El Estado mexicano, en este contexto, se revela como una estructura que ha fallado en su obligación primaria: garantizar el derecho a la vida, la libertad y la seguridad de sus ciudadanos. Lo que estamos presenciando es una ruptura profunda de la capacidad de protección del Estado, una erosión de su legitimidad y una descentralización de sus funciones básicas. Las madres buscadoras no sólo tratan de localizar a sus hijas e hijos; confrontan una maquinaria burocrática insensible, e incluso hostil, que ha reducido el drama de las desapariciones a expedientes administrativos sin rostro ni urgencia.

La violencia del crimen organizado, que es responsable de la gran mayoría de las desapariciones, no se sostiene en el vacío. Encuentra su continuidad en la apatía o la complicidad de las autoridades, en la simulación institucional que produce datos sin verdad, y en el abandono sistemático de las víctimas. Como ha señalado la filósofa Judith Butler (2004), la precariedad de ciertas vidas no es accidental, sino estructural: hay cuerpos que se consideran más prescindibles que otros. En México, los cuerpos de las y los jóvenes desaparecidos -campesinas, estudiantes, obreros, migrantes-, se han vuelto desechables. Y con ellos, la palabra materna se convierte en grito político.

La figura de la madre buscadora es emblemática precisamente porque su lucha desborda la individualidad. Cada madre que excava con sus propias manos no sólo busca a sus hijas e hijos, sino que devuelve humanidad a todas y todos los desaparecidos. Transforma el territorio en archivo, la fosa en testimonio y el silencio en reclamo. Su acción performativa -marchar, exigir, nombrar, cavar- es una forma radical de resistencia. En palabras de Emmanuel Levinas (1982), es una respuesta ética ante la mirada de la otra o el otro ausente, un acto de responsabilidad que no espera reciprocidad.
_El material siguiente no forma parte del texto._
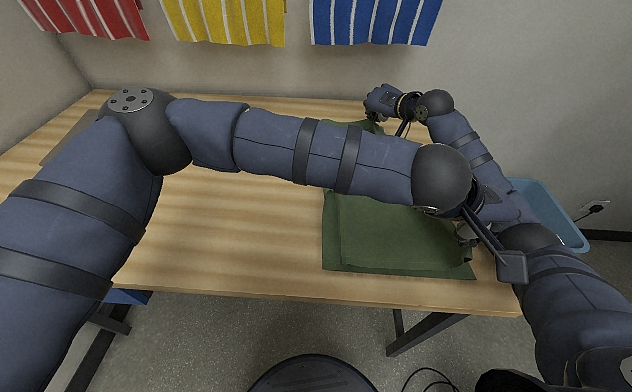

Este nuevo rostro del Día de las Madres revela también un síntoma mayor: la crisis de empatía institucional. No hablamos únicamente de una política pública ineficiente, sino de una desafección ética de las estructuras del poder hacia el dolor ajeno. Las madres buscadoras han denunciado una y otra vez el desprecio con el que son tratadas por ministerios públicos, gobernadores, fiscalías y cuerpos policiacos. En un país que dispone de leyes, algunas de ellas de avanzada en derechos humanos, el trato que reciben estas mujeres revela el abismo entre la normatividad y la realidad. La deshumanización de las víctimas y de sus familiares se normaliza bajo un aparato que ya no sirve al bien común, sino a la gestión del olvido.

Desde la filosofía social, cabe preguntarse: ¿Qué tipo de comunidad política es aquella que tolera la desaparición sistemática de algunos de sus miembros sin movilizar todos sus recursos para impedirlo? ¿Cómo puede hablarse de desarrollo, democracia o bienestar en un país con más de 120 mil personas desaparecidas según cifras oficiales hasta 2024? La violencia no es solo un fenómeno aislado o patológico, sino una forma de organización social encubierta. En este sentido la necropolítica se coloca como el marco en el que ciertos sectores del Estado y del crimen deciden quién vive, quién desaparece y quién es digno de ser llorado.

Frente a esta realidad, el gesto de las madres buscadoras se convierte en un acto de restitución simbólica. Rehumanizar a las hijas e hijos desaparecidos es también reconfigurar la idea misma de justicia. El Día de las Madres, entonces, no puede seguir siendo una fecha de sentimentalismo vacío. Debe transformarse en un espacio de memoria crítica, de interpelación social y de responsabilidad colectiva. Este día representa hoy una grieta entre el discurso hegemónico y la verdad vivida. Las madres buscadoras son las nuevas genealogistas del dolor: no escriben la historia en papel, sino en la tierra removida por sus manos. Cada búsqueda es una resistencia contra el olvido, cada marcha una denuncia de un “Estado inmóvil”, y cada fotografía alzada una proclamación radical de que la vida desaparecida sigue teniendo sentido, nombre y madre.